The classification of an unincorporated business entity depends in part on the number of its members or owners. A business entity with only one owner may be classified for tax purposes as a corporation or its entity status may be disregarded. If the entity is disregarded, the activity is treated as a sole proprietorship. A business entity with two or more owners is classified as either a corporation or a partnership.

RIA observation: If entity status is disregarded, the owner generally reports the income and expenses of the entity on his own return (on Schedule C). Treatment as a corporation means that the entity must file a separate return. And, unless an S corporation election has been made, the entity is taxable on its income. If an entity is classified as a partnership, a return must be filed by the partnership, but the net income or loss passes through to the owners of the entity.

The problem.
According to IRS some taxpayers are unsure of the proper classification for an entity that is owned solely by a husband and wife as community property under the laws of a state, a foreign country, or a U.S. possession.

The solution.
To alleviate taxpayer uncertainty and in the interest of administrative simplicity, IRS will respect a taxpayer's treatment of these entities as either disregarded entities or partnerships.

If a qualified entity and the husband and wife as community property owners, treat the entity as a disregarded entity for tax purposes, IRS will accept the position that the entity is a disregarded entity.

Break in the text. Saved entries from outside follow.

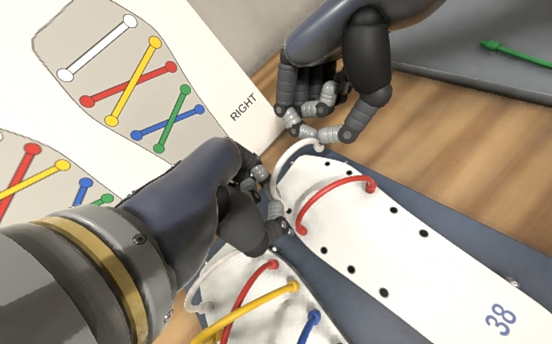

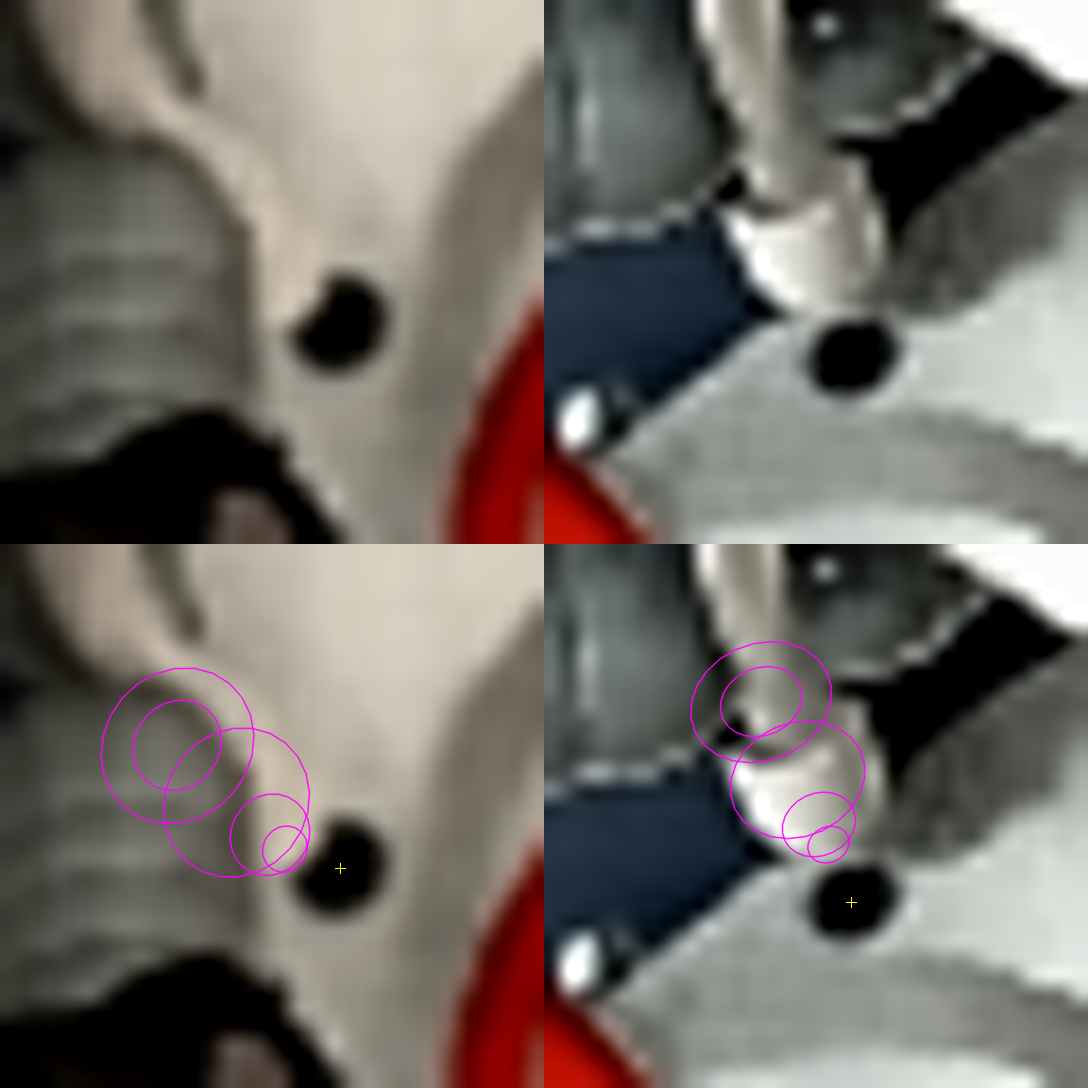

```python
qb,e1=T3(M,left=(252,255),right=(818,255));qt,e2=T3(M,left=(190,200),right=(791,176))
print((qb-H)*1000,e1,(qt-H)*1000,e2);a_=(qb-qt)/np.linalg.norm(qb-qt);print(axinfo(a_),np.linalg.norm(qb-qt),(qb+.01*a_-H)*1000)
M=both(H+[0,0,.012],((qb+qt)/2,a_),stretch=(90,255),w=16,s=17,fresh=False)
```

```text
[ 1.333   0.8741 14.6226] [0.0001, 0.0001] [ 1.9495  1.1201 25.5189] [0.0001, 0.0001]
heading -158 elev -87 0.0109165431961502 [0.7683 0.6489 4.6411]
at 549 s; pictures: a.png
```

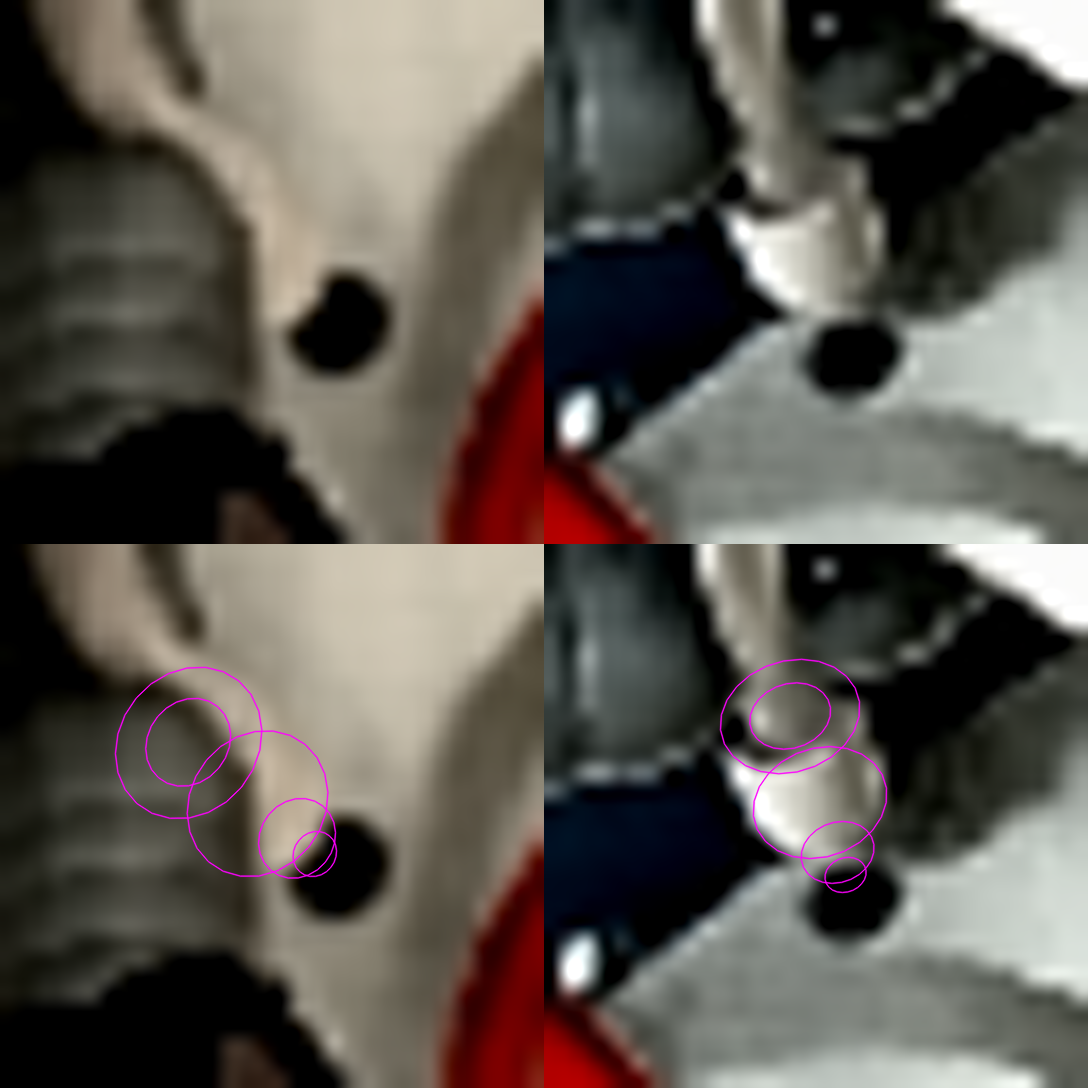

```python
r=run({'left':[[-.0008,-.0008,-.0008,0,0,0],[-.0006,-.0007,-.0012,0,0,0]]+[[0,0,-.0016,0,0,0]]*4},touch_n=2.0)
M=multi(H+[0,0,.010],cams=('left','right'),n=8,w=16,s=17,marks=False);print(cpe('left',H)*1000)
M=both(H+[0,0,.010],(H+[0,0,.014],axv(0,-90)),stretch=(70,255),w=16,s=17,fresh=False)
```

If a qualified entity and the husband and wife as community property owners, treat the entity as a partnership for tax purposes and file the appropriate partnership returns, IRS will accept the position that the entity is a partnership.

For this purpose, a business entity is a qualified entity if:
  • It is wholly owned by a husband and wife as community property under the laws of a state, foreign country, or a U.S. possession;

  • No person other than one or both spouses would be considered an owner for tax purposes; and

  • The business entity is not treated as a corporation under Reg. §

301.7701-2.
A change in reporting position will be treated for tax purposes as a conversion of the entity.